Und dann war es endlich soweit das der Gutachter mich sogar persönlich aus dem Wartezimmer abholte, mich freundlich anlächelnd mit Handschlag begrüßte (so als wenn wir alte Bekannte wären) und wir gemeinsam Plaudernd (wie war die Anfahrt, habe ich es gut gefunden, das Wetter hat sich ja gottseidank auch gehalten,…) zu seinem Arztzimmer gingen.

Nach den Anfänglichen allgemeinen Fragen kam er jedoch relativ schnell auf den Punkt.

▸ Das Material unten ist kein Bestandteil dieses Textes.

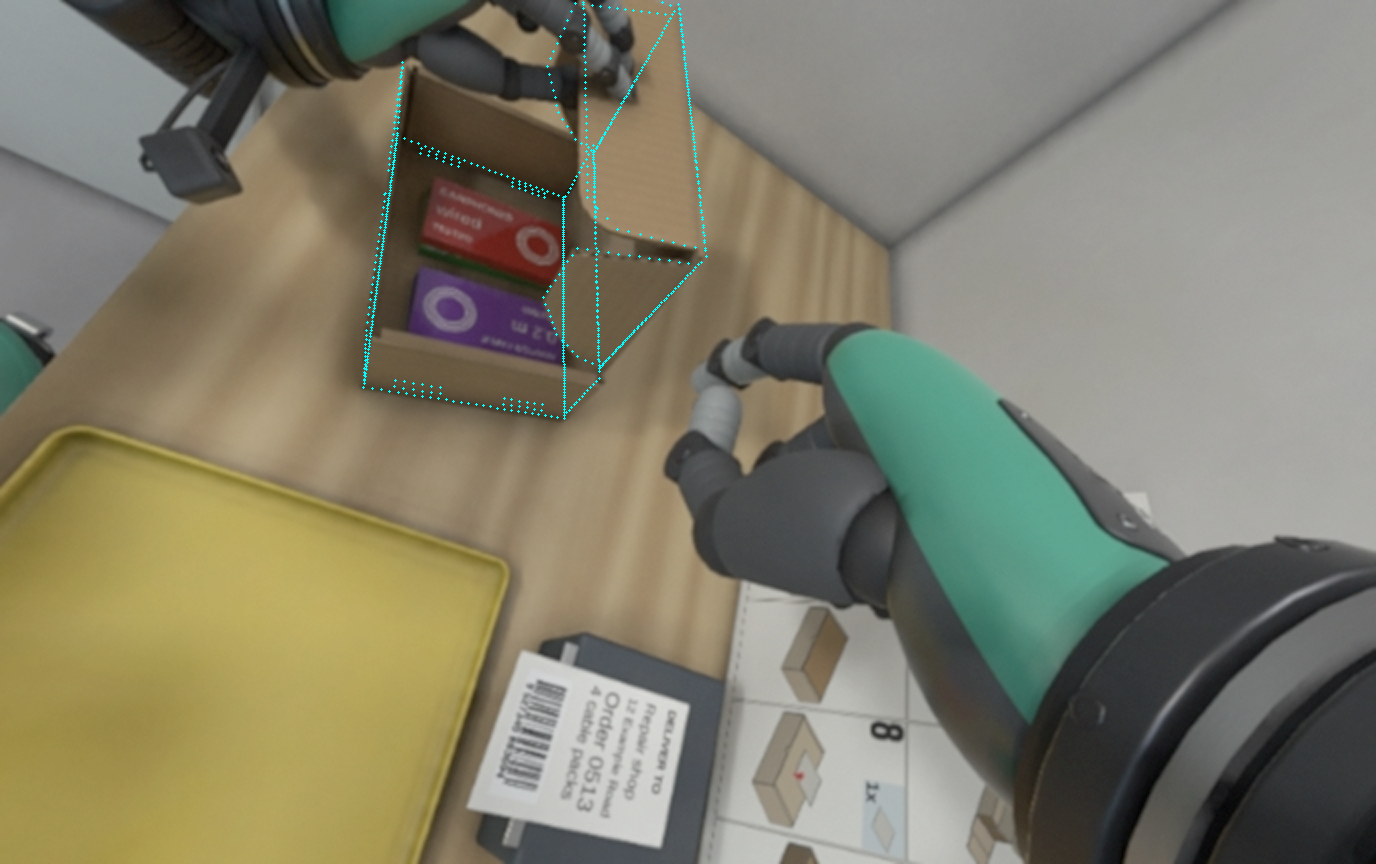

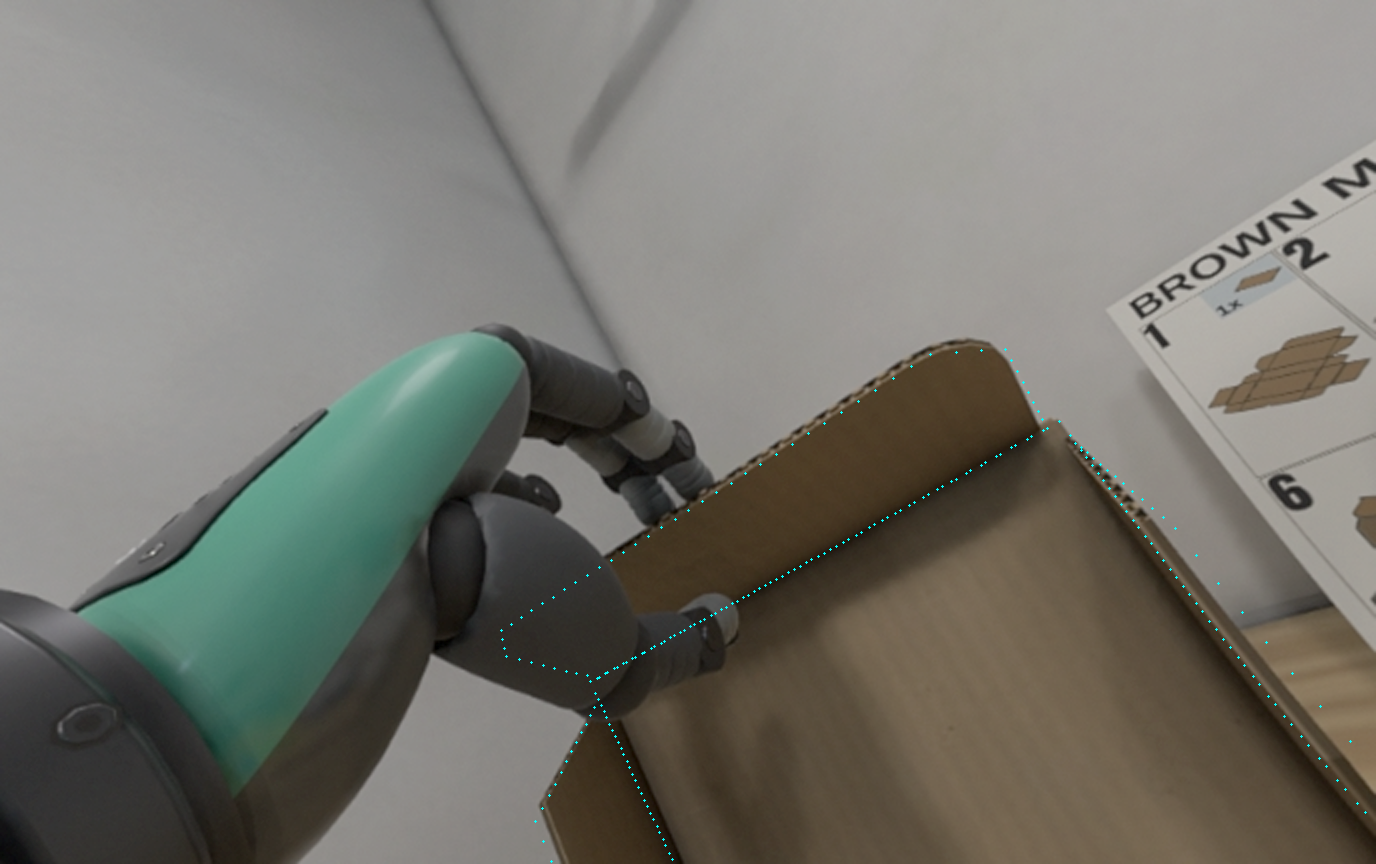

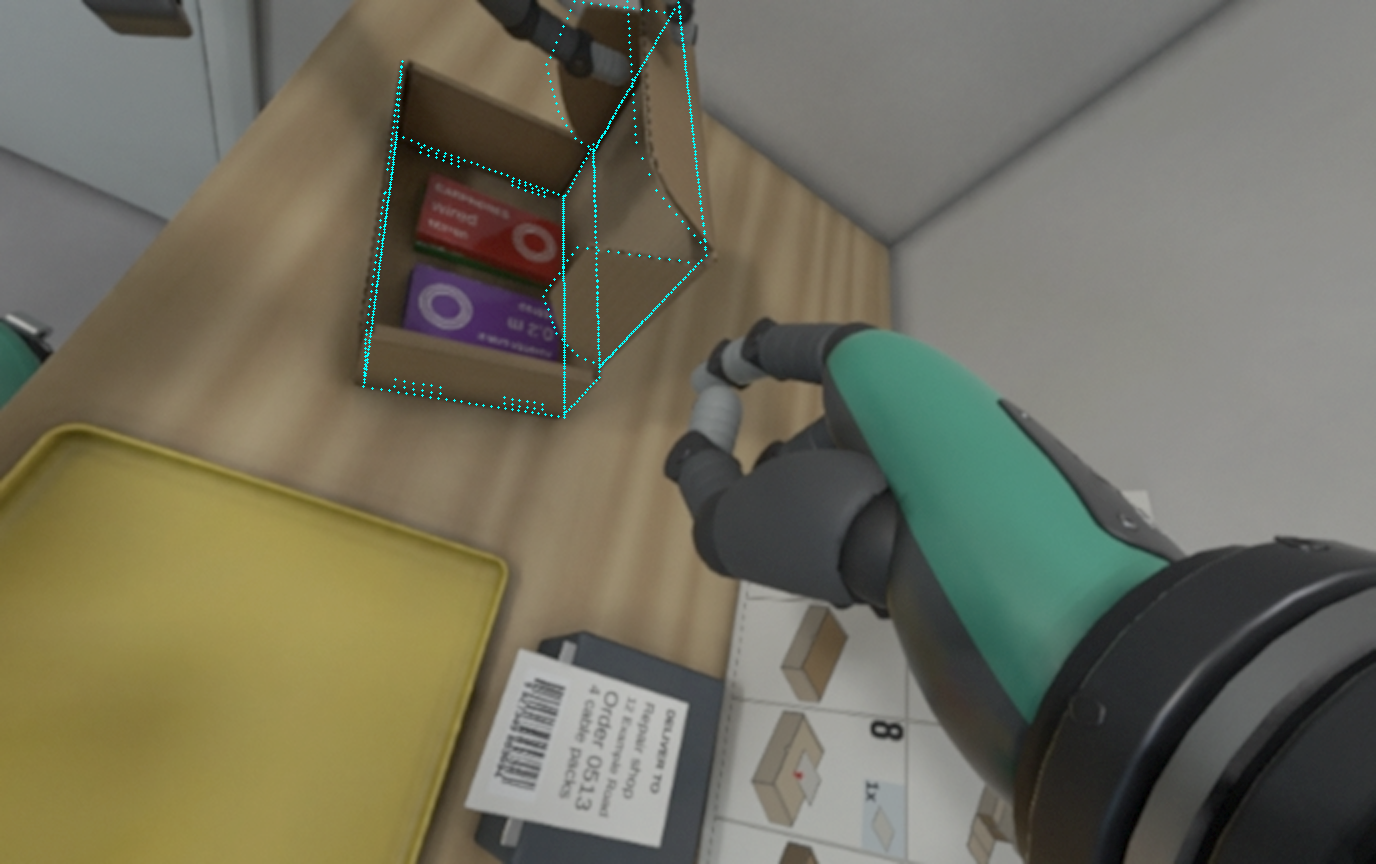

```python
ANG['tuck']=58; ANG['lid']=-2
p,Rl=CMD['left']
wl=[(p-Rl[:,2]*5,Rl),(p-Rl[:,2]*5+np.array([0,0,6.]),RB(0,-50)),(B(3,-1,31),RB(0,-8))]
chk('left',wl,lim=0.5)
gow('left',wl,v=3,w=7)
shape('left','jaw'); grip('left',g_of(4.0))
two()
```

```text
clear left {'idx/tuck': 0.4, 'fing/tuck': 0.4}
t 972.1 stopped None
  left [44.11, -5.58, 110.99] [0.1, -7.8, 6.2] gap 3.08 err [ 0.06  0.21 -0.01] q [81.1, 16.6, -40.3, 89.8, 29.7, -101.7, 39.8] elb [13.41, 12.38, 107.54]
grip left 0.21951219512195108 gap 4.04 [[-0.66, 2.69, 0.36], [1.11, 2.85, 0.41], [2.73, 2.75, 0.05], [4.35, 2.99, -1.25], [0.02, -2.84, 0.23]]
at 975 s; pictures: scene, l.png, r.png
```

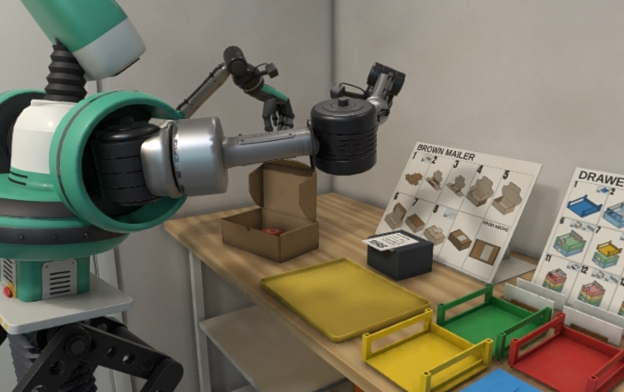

Die vordringliche Frage des Gutachters war „Warum wurde bisher noch nichts unternommen zur Behandlung meiner Probleme die zur Erwerbsunfähigkeit führten“. Dabei konnte ich feststellen dass er bewusst oder unbewusst vermied eine Krankheitsbezeichnung wie z.B. Burnout zu äußern.

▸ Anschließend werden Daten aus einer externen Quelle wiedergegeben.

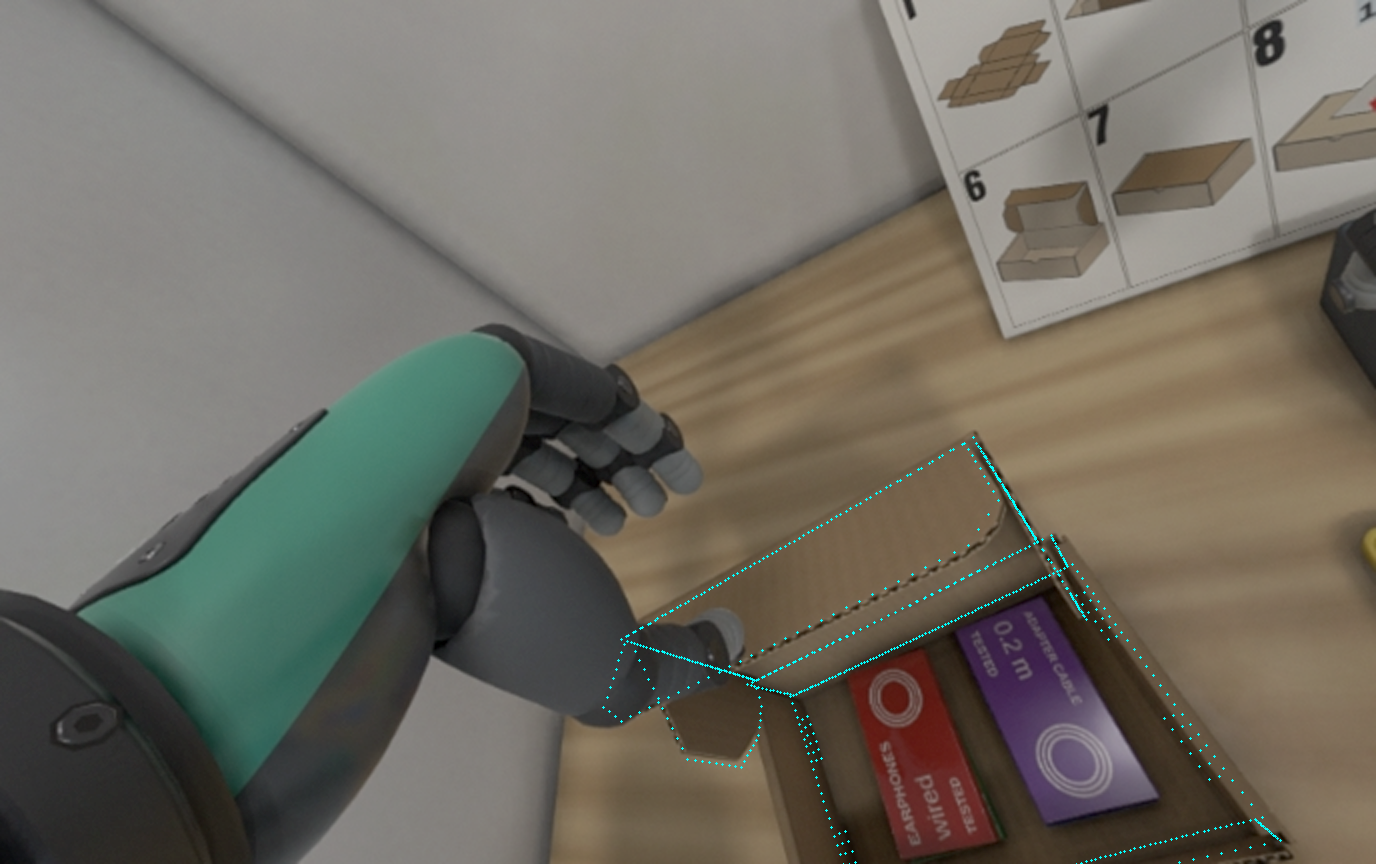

Obwohl mir irgendwann der ganze Tenor des Gesprächs nicht so recht gefiel musste ich zugeben dass der Gutachter sich doch rechte Mühe gab meine Situation zu erfassen bzw. mir zumindest diese Gefühl zu vermitteln.

Außerdem nahm er sich auch gute zwei Stunden Zeit für dieses Gespräch, was ich von den anderen Gutachtern nicht gewohnt war.

Nur zum Ende des Gesprächs verwunderte es mich das er einen weiteren Termin für notwendig hielt mit dem Psychologen des Hauses. Bis zu diesem Zeitpunkt dachte ich noch dass er das wäre und war deswegen auch etwas verwundert als mir eröffnete mich jetzt noch körperlich Untersuchen zu müssen.

Mir drängte sich die Frage auf warum er mich gründlich körperlich untersuchen musste (Blutdruck messen, Lunge abhören, Reflexe an den Armen und Beinen testen, etc.) wenn es sich doch bei mir nicht um ein physisches sondern psychisch Problem handelte.

Oder ist Boreout/Burnout irgendwie äußerlich zu sehen wie z.B. durch wachsen einer Beule am Hinterkopf oder rasselnde Lungengeräusche?

So gesehen hat dieser Termin nicht dazu geführt mir Gewissheit zu verschaffen sondern eher meine Ungewissheit über das weitere in Bezug auf meine Erwerbsunfähigkeitsrente noch weiter gesteigert.